Milton Babbitt was right. He was just right for all the wrong reasons.
Just a few weeks ago I found myself involved in a Facebook spat with a friend of mine who shall remain nameless. I was in the midst of fulminating about how bad the orchestral world was these days, and she kept insisting that the outlook was much brighter than I was picturing. Since then the Dutch government has taken a hatchet to their cultural institutions, another couple American orchestras have disappeared into oblivion, and one of the great orchestras in the world, the Philadelphia Orchestra, has been reduced to functioning like a 3rd rate community ensemble. And that’s the good news. Meanwhile, Norman Lebrecht has weighed in with this article, and no matter what one thinks about him he has pretty much summed up the situation.
Which brings the whole situation back to Milton Babbitt, he of the famous “Who Cares If You Listen?” article.

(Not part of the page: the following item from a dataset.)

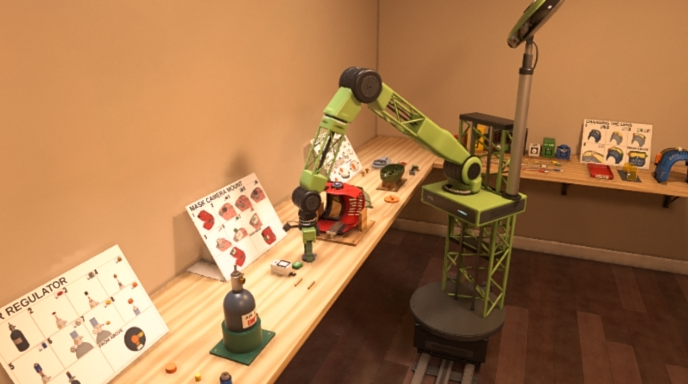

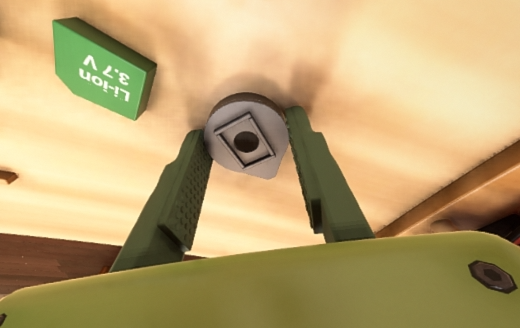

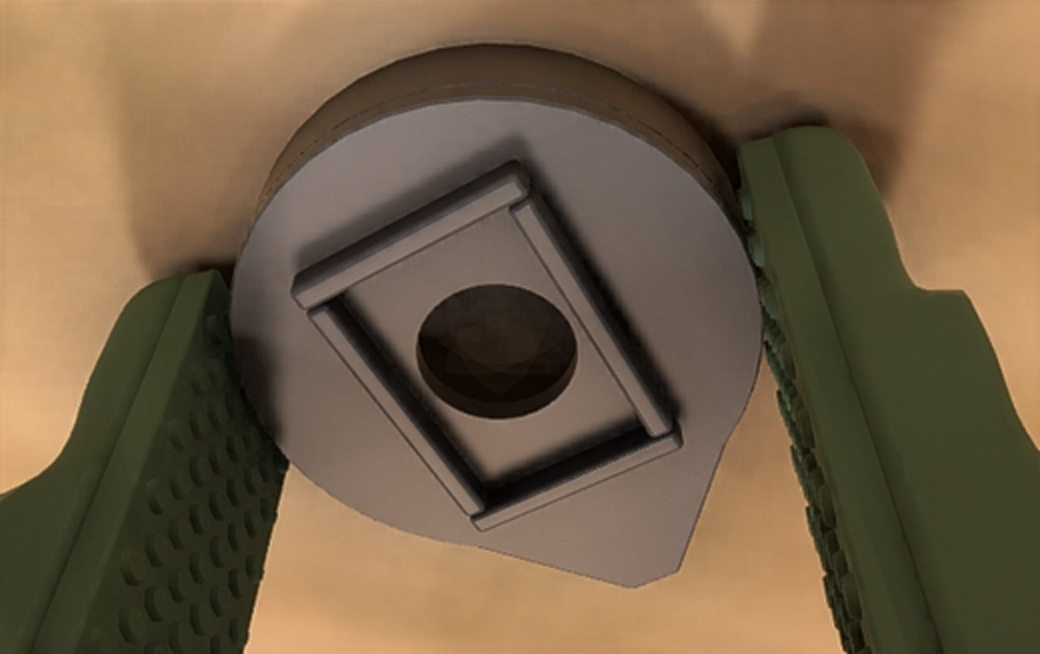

Forget for a moment that the title wasn’t Babbitt’s choice, and that the entire article has frequently been so taken out of context that it has taken on a life of its own. Babbitt was right about one thing:
“The time has passed when the normally well-educated man without special preparation could understand the most advanced work in, for example, mathematics, philosophy, and physics. Advanced music, to the extent that it reflects the knowledge and originality of the informed composer, scarecely can be expected to appear more intelligible than these arts and sciences to the person whose musical education usually has been even less extensive than his background in other fields.”

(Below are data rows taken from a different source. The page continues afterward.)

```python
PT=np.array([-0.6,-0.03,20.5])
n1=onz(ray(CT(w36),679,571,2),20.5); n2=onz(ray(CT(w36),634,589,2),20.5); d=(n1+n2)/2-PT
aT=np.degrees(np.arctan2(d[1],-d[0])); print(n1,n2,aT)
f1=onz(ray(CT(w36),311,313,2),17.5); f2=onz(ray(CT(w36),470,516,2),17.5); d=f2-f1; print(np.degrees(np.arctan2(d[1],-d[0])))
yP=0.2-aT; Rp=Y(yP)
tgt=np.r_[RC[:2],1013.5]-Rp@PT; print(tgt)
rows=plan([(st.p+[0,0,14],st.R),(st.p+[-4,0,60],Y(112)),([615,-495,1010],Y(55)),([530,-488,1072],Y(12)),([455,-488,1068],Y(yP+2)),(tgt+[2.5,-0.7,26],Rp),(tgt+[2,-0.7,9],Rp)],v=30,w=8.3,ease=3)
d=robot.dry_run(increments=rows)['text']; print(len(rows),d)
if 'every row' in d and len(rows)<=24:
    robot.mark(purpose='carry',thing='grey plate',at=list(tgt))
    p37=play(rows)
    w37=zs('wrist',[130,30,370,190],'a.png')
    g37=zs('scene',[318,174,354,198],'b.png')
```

Babbitt goes on to decry the idea that “music is music,” which in his philosophy means the heresy that “music is just music,” and here lies the issue that is at the root of our current situation. First, the greatest composers always understood that at the root of their greatness was a simple connection to their audience. Even such an iconoclast as Beethoven knew that there was a basic consanguinity that his best music engendered. This is a very simple concept, though one extremely difficult to put into concrete terms. Therein is the beauty of music – the more concrete one tries to make it the less successful it becomes. Exhibit A – Mozart, some of the simplest and most profound music ever produced. It’s also the hardest, because the simpler it is the harder it is to just let it be profound.
Second is that we as a profession spent most of the last 5 decades worrying about the wrong thing. In Lebrecht’s article he correctly states:
“Musicians, fearful for their jobs, adopted a hard-hat unionism that won them $100,000 starting pay for a 20-hour week in the Big Five, unaffordable when the market crashed. Attitudes have since hardened into confrontation. Only in American orchestras do I hear well-meaning executives referred to as “management”, the natural enemy.”
For all this time there has been the obsession with what the other orchestra is paid. In the interim the whole concept of the Liberal Arts Education has been eviscerated. But no worries, as long as we keep up with Cleveland’s wages. Throughout the country Music Education has been completely removed from the secondary schools, but our orchestra makes almost as much as Chicago. Essentially what said “hard-hat unionism” forgot is that we do not build cars. We make music. Nothing against those who worked in the Detroit car industry (that includes several of my relatives) but you could walk into that kind of job without even a high school degree, learn the job in a few weeks, and have a job for life. In music we start as young as four, spend decades mastering instruments, go to conservatories, and yet no amount of hard work will get you anywhere if you don’t have at least a little talent. You don’t need talent to run a metal press. And then if you’re lucky enough to land a job in a decent orchestra you are essentially living off the largess of a fickle public. You have entered the twilight zone of the non-profit world.
So you need talent, dedication, and then worse of all – an educated public. Instead of worrying about how much Philadelphia was being paid we should have been worrying much more about keeping our public educated. Babbitt was right – most people have absolutely no idea what to make of the most advanced classical music today. But the solution is not for the composer to withdraw into their personal kingdom, rather it is to reinvest in extensive music education. The problem, though, is that education of this kind takes at least two generations to take firm hold in a society, and with the situation that we’re in right now there might not be more than a handful of orchestras left by the time it takes root.
Hi Bill,
Greetings and two cents from Duluth.
Babbitt (with whom I studied privately for two of my four years as a composition major at Juilliard) was wrong. Dead wrong.
The function of music is not to provide us with an intellectual experience; it is to move us. An intellectually educated listener seeking Milton’s intellectual experience spurred by sound might have a good experience (aha – isn’t that cool – there’s the row in inversion!) but it pales in comparison to the quality of an experience in which we absorb sound, lose ourselves in it, and are profoundly moved.
And perhaps this is the principal reason that for all intents and purposes Milton’s music is irrelevant to the listening public.
What’s tragic for us in the decline of musical education is not so much that it taught us facts to enrich an intellectual experience of music, but that it introduced young people to the glories of an aesthetic experience of it.
Let me know when you find a solution!
Markand
Bill, I am shocked! You know full well that it does take talent to run a drill press. There are talentless, well trained hacks everywhere, including on the few remaining production lines in this country and in the orchestra pit. “Talent” emerges when someone is fully engaged and enriched by what they do, from waving a baton to delivering pizza. It’s just another form of love, and some drill press operators love their work.